Recurrence relation for product of binomial coefficients

We all know the standard recurrence relation for binomial coefficients: $$\binom{n}{k-1} + \binom{n}{k} = \binom{n+1}{k}$$ Is there any finite-step recurrence relation one can write down for a product of binomials such as: $$f(n,k) = \binom{n}{k}\binom{m-n}{k}$$ where $m$ is a constant. A related question is: for gaussian distributions, the product of two gaussians is once again a gaussian. Is there such a relation for the product of binomial coefficients, possibly in terms of $\Gamma$ functions?

Thank you!

EDIT: Thanks for the hints! Unfortunately one key requirement is that the recurrence relation does not involve factors of $n$, $k$ or $m$ explicitly.

• Is $m$ to remain an absolute constant, or would you also be interested in a recursive way to compute $g(n,m,k)$ which would denote your $f(n,k)$ but with the $m$ thrown in as a third parameter? Jun 1, 2014 at 2:40
• Sure, if it makes it easier, we can let $m$ vary. Jun 1, 2014 at 2:51

There are a number of identities involving products of binomial coefficients or sums of products of binomial coefficients.
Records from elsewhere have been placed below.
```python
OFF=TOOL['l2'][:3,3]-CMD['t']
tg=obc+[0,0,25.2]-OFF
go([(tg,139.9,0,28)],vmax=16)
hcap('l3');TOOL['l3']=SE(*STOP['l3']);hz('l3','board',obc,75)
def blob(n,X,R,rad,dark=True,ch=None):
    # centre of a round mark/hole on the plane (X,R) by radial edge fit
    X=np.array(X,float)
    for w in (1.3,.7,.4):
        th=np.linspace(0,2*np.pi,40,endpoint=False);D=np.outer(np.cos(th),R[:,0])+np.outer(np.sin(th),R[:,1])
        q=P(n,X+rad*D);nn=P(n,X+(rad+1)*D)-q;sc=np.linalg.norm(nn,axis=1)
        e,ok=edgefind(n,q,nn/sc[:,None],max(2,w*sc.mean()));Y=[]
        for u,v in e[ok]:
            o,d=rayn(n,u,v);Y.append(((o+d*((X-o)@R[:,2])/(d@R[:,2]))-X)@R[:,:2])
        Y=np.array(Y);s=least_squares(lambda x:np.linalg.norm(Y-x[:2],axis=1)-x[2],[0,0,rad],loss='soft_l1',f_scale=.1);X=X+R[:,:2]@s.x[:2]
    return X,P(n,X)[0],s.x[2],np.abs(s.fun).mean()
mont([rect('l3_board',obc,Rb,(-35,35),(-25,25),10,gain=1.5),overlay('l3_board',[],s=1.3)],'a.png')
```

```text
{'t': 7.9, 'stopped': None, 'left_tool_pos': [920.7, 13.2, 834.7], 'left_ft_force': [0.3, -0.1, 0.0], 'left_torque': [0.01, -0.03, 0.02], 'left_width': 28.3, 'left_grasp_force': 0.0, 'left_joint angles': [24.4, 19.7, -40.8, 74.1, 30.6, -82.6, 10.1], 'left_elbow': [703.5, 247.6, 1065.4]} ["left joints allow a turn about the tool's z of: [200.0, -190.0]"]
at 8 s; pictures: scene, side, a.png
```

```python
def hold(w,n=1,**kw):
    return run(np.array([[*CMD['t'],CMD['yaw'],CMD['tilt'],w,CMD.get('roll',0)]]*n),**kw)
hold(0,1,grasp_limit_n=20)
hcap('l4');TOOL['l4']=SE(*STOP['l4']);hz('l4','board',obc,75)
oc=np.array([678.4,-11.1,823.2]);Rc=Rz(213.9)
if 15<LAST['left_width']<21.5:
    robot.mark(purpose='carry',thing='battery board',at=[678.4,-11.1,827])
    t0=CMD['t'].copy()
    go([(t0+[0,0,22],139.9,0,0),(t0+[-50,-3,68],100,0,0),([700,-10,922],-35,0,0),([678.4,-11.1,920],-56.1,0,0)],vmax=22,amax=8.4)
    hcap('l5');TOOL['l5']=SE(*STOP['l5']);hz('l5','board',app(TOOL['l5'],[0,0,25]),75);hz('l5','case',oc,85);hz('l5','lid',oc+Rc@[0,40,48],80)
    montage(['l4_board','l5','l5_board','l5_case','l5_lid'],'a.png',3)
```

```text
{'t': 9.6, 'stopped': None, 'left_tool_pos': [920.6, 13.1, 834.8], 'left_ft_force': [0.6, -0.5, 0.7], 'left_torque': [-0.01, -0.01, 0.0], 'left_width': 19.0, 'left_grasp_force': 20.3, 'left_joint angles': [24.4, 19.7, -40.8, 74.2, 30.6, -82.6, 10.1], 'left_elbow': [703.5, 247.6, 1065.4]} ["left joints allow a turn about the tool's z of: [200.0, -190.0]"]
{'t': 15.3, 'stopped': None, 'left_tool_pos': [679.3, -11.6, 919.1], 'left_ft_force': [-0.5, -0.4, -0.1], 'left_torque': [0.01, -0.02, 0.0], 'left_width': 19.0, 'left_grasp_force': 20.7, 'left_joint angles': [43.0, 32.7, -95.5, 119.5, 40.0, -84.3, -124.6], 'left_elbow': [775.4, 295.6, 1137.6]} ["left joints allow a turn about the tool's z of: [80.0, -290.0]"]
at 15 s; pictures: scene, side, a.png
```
There's the (perhaps trivial)

$$\binom{n}{h}\binom{n-h}{k}=\binom{n}{k}\binom{n-k}{h}$$

One quite useful one is the Chu-Vandermonde identity

$${m+n \choose r}=\sum_{k=0}^r{m \choose k}{n \choose r-k}$$

for non-negative integer $m$,$n$ and $r$.

You can find a few additional results in the Wikipedia article on binomial coefficients.

I don't think these directly solve your problem though.

There is a "recursion" $f(n,0)=1$ and $$f(n,k+1)=\frac{(m-n-k)(n-k)}{(k+1)^2}\cdot f(n,k),$$ which can be shown using the factorial versions of the binomial coefficients. (If one doesn't like starting at $k=0$ can use $f(n,1)=(m-n)n$ to start out.)